Finance Minister Yashwant SinhaThe BJP-led NDA government plans to reverse the current economic slowdown by pumping in a massive dose of public expenditure into infrastructure.

The plan, based on Keynesian models, is being pushed through by Union Finance Minister Yashwant Sinha.

In an interview, Sinha revealed his intentions to unleash a slew of high-spending schemes to build roads, ports, and irrigation and power projects in the near future.

"There will be quite a lot of action within the next few months on this front," he said.

New power projects, which the Centre till recently was hoping would be taken up by the private sector, will now be a thrust area for the government.

Public sector power giants - National Thermal Power Corporation and the National Hydro-Electric Power Corporation -- have been asked to implement their greenfield power projects at the earliest.

Sinha has even promised central funds for these projects with the government planning to add at least 8,000 megawatts of power over the next two years.

The finance minister said that contracts for a total of 6,000 kms of the golden quadrangle of express highways will be given out by end-June.

The government also plans to build a network of rural roads linking up the hinterland, at a cost of Rs 25 billion.

Another Rs 10 billion has been earmarked for state highways, he added.

The government will also extend liberal help to the states for irrigation projects, he said.

This bout of high-dose public spending, apart from creating fresh capital assets, will increase spending power and create new jobs, Sinha said.

Industrial growth in 2000-01 was 4.9 per cent as compared to over 8 per cent in 1999-2000. A worried central government consequently decided to put this 'spend your way out of the morass' plan into action.

The concept of massive spending as a way out of depression, or its less rigorous form recession, was first propounded by Lord J M Keynes. Faced with the great depression of 1930s in the west, Keynes advocated a massive public works programme, which eventually was turned into the now famous 'new deal' plan which built a chain of dams, roadways and power projects in the US.

Sinha said that slow agricultural production had also adversely affected industrial growth.

In an economy of the size of India, poor agricultural growth meant low rural purchasing power which led to slower demand for industrial goods.

Sinha expected better economic performance this year and 7-8 per cent GDP growth in the next three to four years. Part of this would accrue from the large government spending.

The spending will create externalities and pep up private sector activity in these and allied areas.

Sinha said that the people are currently not spending money which was leading to a demand shortage.

Satisfied by an 'extremely fruitful meeting' he had with the captains of industry representing the automobile, cement and construction sectors, Sinha said he planned broadening the consultations and would soon invite representatives from other industrial fields.

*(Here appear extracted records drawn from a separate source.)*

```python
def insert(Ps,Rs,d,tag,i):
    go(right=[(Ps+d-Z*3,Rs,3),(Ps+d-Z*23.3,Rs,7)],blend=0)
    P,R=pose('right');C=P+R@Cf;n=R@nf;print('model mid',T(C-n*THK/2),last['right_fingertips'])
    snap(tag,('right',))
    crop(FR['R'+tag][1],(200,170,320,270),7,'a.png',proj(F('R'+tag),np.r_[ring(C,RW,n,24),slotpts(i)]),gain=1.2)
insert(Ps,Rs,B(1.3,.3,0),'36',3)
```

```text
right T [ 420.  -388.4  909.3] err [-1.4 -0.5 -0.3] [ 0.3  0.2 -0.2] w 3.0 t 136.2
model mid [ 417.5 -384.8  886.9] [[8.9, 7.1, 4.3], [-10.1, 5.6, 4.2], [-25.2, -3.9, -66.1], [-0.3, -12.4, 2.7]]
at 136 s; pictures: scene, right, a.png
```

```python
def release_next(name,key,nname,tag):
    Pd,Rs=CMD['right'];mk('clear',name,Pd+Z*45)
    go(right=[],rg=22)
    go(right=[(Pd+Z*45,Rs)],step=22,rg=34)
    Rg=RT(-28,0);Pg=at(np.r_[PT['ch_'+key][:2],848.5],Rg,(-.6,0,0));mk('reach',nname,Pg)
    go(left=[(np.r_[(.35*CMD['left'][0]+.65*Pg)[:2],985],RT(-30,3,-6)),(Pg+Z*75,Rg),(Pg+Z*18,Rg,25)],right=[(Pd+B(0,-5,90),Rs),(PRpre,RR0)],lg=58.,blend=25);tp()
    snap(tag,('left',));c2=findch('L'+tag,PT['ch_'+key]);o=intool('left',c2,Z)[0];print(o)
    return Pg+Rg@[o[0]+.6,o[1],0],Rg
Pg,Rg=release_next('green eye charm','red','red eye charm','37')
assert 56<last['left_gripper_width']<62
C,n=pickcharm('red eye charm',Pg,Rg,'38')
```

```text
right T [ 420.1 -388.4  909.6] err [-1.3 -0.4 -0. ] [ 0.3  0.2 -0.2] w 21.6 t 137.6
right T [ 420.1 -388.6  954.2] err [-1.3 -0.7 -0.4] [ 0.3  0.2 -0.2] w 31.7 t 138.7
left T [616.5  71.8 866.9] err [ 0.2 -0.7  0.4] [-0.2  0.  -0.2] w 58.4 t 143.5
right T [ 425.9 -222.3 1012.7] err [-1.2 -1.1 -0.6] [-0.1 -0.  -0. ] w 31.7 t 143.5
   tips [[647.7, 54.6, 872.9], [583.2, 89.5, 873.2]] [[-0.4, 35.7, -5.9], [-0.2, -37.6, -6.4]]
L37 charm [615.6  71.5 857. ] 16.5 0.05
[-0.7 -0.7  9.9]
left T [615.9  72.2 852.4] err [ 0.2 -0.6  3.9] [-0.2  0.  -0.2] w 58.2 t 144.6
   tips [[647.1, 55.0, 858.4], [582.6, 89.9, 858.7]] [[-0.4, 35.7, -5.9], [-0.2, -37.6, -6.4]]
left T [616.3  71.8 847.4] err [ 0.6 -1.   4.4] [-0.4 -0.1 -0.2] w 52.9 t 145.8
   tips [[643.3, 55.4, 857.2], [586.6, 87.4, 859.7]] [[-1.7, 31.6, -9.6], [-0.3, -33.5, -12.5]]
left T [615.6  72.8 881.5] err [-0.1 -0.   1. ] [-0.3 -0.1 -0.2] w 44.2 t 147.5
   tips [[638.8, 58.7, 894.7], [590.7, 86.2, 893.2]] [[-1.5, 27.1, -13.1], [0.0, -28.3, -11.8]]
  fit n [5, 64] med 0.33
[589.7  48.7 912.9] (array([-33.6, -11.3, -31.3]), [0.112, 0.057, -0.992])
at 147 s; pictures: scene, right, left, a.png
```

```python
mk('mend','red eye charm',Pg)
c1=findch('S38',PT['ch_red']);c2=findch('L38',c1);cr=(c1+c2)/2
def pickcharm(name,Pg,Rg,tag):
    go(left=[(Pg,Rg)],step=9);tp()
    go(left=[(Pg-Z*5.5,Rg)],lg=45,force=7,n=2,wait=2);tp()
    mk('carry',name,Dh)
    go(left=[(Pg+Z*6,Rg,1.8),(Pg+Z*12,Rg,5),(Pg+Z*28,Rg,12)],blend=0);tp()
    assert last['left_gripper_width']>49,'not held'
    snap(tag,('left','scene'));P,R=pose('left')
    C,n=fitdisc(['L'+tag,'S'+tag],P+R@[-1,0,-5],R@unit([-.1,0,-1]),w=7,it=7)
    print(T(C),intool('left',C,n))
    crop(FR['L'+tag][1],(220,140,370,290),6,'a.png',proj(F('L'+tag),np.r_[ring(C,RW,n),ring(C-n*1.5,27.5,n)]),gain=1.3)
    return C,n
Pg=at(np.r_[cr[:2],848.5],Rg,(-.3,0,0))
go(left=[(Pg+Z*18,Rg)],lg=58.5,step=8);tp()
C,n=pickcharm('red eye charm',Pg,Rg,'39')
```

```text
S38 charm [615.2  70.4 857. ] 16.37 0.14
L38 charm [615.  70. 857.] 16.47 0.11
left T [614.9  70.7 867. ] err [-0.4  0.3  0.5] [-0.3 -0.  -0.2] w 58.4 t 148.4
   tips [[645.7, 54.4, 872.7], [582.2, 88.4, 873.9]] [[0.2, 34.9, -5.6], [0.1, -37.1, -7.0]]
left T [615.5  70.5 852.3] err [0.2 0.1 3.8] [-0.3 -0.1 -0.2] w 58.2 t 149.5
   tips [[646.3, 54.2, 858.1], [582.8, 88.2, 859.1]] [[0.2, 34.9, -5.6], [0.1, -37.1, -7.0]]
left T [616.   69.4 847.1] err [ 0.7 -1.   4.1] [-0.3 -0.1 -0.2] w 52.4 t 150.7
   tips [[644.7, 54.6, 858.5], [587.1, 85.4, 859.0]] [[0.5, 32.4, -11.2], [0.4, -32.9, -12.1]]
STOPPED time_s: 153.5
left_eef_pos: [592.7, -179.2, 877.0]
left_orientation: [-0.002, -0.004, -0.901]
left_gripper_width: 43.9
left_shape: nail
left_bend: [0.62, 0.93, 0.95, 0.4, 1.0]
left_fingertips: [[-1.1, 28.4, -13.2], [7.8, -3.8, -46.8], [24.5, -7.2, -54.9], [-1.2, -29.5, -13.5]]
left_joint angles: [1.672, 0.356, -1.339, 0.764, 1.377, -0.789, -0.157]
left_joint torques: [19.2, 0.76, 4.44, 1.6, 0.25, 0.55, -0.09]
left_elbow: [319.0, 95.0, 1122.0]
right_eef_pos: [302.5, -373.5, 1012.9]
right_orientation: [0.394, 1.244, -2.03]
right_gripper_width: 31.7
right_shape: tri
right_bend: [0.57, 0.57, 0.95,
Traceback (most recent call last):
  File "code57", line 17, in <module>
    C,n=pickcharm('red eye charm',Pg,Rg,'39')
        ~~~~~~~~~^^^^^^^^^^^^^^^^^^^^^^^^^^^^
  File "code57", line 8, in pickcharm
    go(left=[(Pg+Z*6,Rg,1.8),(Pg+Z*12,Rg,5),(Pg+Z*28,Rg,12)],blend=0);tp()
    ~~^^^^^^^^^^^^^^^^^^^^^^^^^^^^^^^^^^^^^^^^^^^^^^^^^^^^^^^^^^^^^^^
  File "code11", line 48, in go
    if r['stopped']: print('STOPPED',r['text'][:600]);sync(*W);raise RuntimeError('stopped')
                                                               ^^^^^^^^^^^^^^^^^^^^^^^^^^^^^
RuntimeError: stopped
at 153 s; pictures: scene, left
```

The finance minister said that while there would be no further tax sops, his ministry would go into specific difficulties the industrialists highlighted.

He said the suggestions given by the industry were being examined and whatever changes possible would be incorporated.

On making available cheaper consumer finance, Sinha told the industry that the government could do little as interest rates were deregulated. They should, therefore, work with individual banks to ensure how cheaper finance could be made available to consumers.

Sinha said that he had expressed this opinion to S S Kohli, chairman of Indian Banks Association and the CMD of Punjab National Bank, who was part of the delegation related to construction industry.

There was some plain speaking, too. Sinha chided car manufacturers that they had not passed on excise sops given in his budget to the consumers.

He blamed the cement manufacturers for increasing prices when production was falling. There are allegations that a cement cartel is preventing the prices from going down.

The captains of industry reversed the apple cart and told the finance minister the way out of the recession was massive government spending, tax sops and cheaper finance.